Мы втаскиваем посиневшую девушку в карету. Досталось ей здорово: множественные переломы обеих ног – видно без рентгена. Ребра, возможно, тоже сломаны. Девушка в сознании и, пока мы колем ей обезболивающее, еще пытается что-то говорить. Я смотрю на нее с благоговейным ужасом: видел молодых мужиков, вопивших благим матом, имея десятую часть того, что досталось ей. А эта только изредка постанывает, до крови кусая фиолетовые губы.
Виктор Степаныч расстегивает курточку. Под ней – голое, представляющее сплошной синяк, тощее тело. Никакого намека на нижнее белье. Мы молча переглядываемся. Все понятно. Девушка на обочине. Несчастная представительница одной из древнейших профессий.
– Документы у тебя есть? – участливо спрашивает Виктор Степаныч.
– Пашпорт у мэнэ украинський… – Она пересыпает слова, как горох. – Дивчата привэзути. Ой, дядечки, тильки не надо милиции. У мэнэ ж регистрации нема… Я тильки маленько отлежусь да пийду…
– Куда ж ты пойдешь? Тебе на вытяжке полгода теперь, не меньше. Считай, в рубашке родилась – жива осталась. Родителям на Украину нужно сообщить.
Девушка отчаянно мотает головой.
– Никуды не надо сообщать… Пийду я… Усе хорошо у мэнэ… Мэнэ раньше ще злее былы, и ничого…
– Ты хоть машину, которая тебя сбила, запомнила?
– Та черна така иномарка… – Она морщится от боли. – Уся черна… Много их тут бигает… Разве усе упомнишь?
– «Ауди» это была, из последних, – кто-то быстро произносит у меня за спиной. Я оборачиваюсь. Передо мной совсем девчонка, маленькая, взъерошенная, чем-то похожая на Мишкину морскую свинку Дуню. Ежится от ветра, втянув голову в плечи, ковыряет в носу.
– Заткнись, дура, – доносится сбоку.
– Может, – говорю, – ты и номер запомнила?
– А 969 ИК, – произносит она четко, без запинки, не вынимая пальца из носу.
Я перевожу взгляд на ее товарок.
– Ларке можно верить, – подтверждает, помедлив, одна, на вид самая старшая, в светлом полушубке. – У нее память как у Штирлица. Но показания она давать не будет. Нам неприятности не нужны.
– Он же ее чуть не убил. Таких сажать надо.
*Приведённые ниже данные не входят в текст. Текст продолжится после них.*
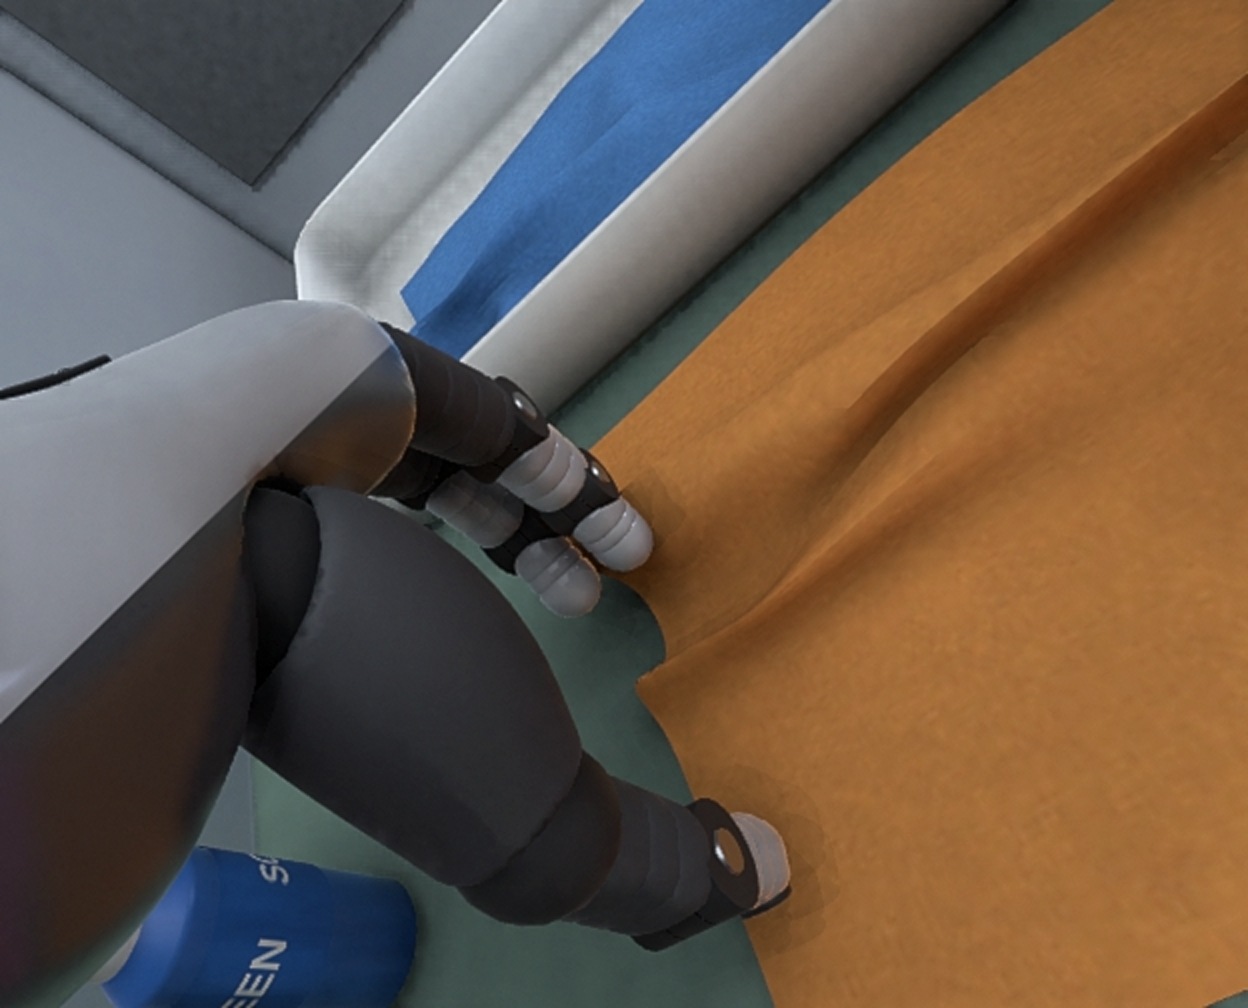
– Умный, да? – окрысилась старшая. – У нас много кого сажать надо. Да только они все почему-то виллы за бугром покупают. И в золотые унитазы срут. А нам здесь еще жить и работать. Понял? Так что отваливай.
Морская свинка, потупившись, кивает.
– Сама виновата, – подводит итог старшая. – Не хрена вылазить на дорогу. Стояла б как все, у обочины, ничё б не случилось. Все хотела, чтоб заметили, самая умная, блин…
– Что-то ты больно бледный, – участливо смотрит на меня Виктор Степаныч. – Гляди, сейчас грипп поганый ходит. Напомни, когда смену сдадим, я тебе витамины дам. Хорошие, французские. Они, правда, немного просроченные, но это ерунда. Нам из больницы четвертого управления прислали. Они там, как срок годности выйдет, все уничтожают. А наш главный договорился, чтобы вместо этого нам отдавали. Лекарства ведь, если правильно хранить, еще два года сверх срока всю свою силу сохраняют. А витамины и вовсе. Что им сделается? Сам попьешь, мальцу своему дашь. Эй, как тебя… – окликает он девушку.